List & Monetize Your Skill
Submit your Claude Code skill and start earning
Use Cases▌
Task Automation & Efficiency
Automate repetitive workflows and reduce manual effort
Example
Generate reports, summarize documents, draft communications
Save 3-5 hours per week on routine tasks
Knowledge Enhancement
Learn new skills, understand complex topics, get expert guidance
Example
Explain concepts, provide examples, suggest learning resources
Accelerate learning and skill development by 2x
Quality Improvement
Enhance output quality through reviews, suggestions, and refinements
Example
Review drafts, suggest improvements, catch errors
Improve work quality by 30-40% with less effort
Implementation Guide▌
Prerequisites
- ›Claude Desktop or compatible AI client with skill support
- ›Clear understanding of task or problem to solve
- ›Willingness to iterate and refine outputs
Time Estimate
15-45 minutes depending on use case complexity
Installation Steps
- 1.Install skill using provided installation command
- 2.Test with simple use case relevant to your work
- 3.Evaluate output quality and relevance
- 4.Iterate on prompts to improve results
- 5.Integrate into regular workflow if valuable
Common Pitfalls
- ⚠Expecting perfect results without iteration
- ⚠Not providing enough context in prompts
- ⚠Using skill for tasks outside its intended scope
- ⚠Accepting outputs without review and validation
Best Practices▌
✓ Do
- +Start with clear, specific prompts
- +Provide relevant context and constraints
- +Review and refine all outputs before using
- +Iterate to improve output quality
- +Document successful prompt patterns
✗ Don't
- −Don't use without understanding skill limitations
- −Don't skip validation of outputs
- −Don't share sensitive information in prompts
- −Don't expect skill to replace human judgment
💡 Pro Tips
- ★Be specific about desired format and style
- ★Ask for multiple options to choose from
- ★Request explanations to understand reasoning
- ★Combine AI efficiency with human expertise
When to Use This▌
✓ Use When
Use when skill capabilities match your task, clear ROI on time saved, and you can validate outputs. Best for repetitive tasks, learning, and quality improvement.
✗ Avoid When
Avoid when task requires deep expertise you can't validate, involves sensitive decisions, or when learning process is more valuable than speed of completion.
Learning Path▌
- 1Familiarize yourself with skill capabilities and limitations
- 2Start with low-risk, non-critical tasks
- 3Progress to more complex and valuable use cases
- 4Build expertise through regular use and experimentation
Discussion
Product Hunt–style comments (not star reviews)- No comments yet — start the thread.
Ratings
4.5★★★★★57 reviews- ★★★★★Ava Iyer· Dec 20, 2024
We added golang-cli from the explainx registry; install was straightforward and the SKILL.md answered most questions upfront.

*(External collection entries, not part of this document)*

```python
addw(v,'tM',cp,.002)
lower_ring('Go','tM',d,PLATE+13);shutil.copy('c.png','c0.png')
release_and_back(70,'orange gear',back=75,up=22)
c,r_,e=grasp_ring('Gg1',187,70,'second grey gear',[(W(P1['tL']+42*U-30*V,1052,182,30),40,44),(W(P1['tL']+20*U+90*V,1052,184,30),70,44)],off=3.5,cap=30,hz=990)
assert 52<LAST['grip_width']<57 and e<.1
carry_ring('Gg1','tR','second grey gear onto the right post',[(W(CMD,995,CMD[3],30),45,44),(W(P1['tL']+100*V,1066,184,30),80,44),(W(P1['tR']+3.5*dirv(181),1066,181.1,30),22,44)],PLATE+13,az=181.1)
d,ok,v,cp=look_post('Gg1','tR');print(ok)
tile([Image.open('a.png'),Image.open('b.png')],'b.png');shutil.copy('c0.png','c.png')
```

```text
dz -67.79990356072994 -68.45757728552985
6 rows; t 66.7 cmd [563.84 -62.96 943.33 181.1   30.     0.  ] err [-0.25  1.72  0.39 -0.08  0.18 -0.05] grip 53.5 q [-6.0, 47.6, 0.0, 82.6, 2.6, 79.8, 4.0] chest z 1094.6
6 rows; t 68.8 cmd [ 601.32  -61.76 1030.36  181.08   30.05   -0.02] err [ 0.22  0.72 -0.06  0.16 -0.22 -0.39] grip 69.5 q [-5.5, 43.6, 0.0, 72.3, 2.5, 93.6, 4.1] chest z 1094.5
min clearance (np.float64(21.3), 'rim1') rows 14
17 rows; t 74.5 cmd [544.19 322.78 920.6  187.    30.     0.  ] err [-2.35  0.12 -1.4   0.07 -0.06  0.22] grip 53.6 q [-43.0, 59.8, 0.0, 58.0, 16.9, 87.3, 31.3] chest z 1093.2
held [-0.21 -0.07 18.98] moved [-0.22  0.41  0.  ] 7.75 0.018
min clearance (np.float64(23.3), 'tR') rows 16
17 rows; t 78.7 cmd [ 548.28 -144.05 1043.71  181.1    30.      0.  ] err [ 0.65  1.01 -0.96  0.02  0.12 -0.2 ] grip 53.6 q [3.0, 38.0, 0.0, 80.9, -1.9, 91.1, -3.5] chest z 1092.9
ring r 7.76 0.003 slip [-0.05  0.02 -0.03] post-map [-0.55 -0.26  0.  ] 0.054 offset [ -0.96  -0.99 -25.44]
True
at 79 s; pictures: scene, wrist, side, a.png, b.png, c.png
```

- ★★★★★Aditi Choi· Dec 20, 2024
golang-cli is among the better-maintained entries we tried; worth keeping pinned for repeat workflows.
- ★★★★★Aditi Lopez· Dec 16, 2024
I recommend golang-cli for anyone iterating fast on agent tooling; clear intent and a small, reviewable surface area.
- ★★★★★Aditi Agarwal· Dec 16, 2024
Registry listing for golang-cli matched our evaluation — installs cleanly and behaves as described in the markdown.
- ★★★★★Kaira Iyer· Dec 12, 2024
golang-cli reduced setup friction for our internal harness; good balance of opinion and flexibility.
- ★★★★★Kaira Gupta· Dec 4, 2024
Useful defaults in golang-cli — fewer surprises than typical one-off scripts, and it plays nicely with `npx skills` flows.
- ★★★★★Ava Menon· Nov 11, 2024
golang-cli reduced setup friction for our internal harness; good balance of opinion and flexibility.
- ★★★★★Aditi Abbas· Nov 11, 2024
Solid pick for teams standardizing on skills: golang-cli is focused, and the summary matches what you get after install.
- ★★★★★Aditi Park· Nov 7, 2024
golang-cli fits our agent workflows well — practical, well scoped, and easy to wire into existing repos.
- ★★★★★William Martin· Nov 7, 2024
I recommend golang-cli for anyone iterating fast on agent tooling; clear intent and a small, reviewable surface area.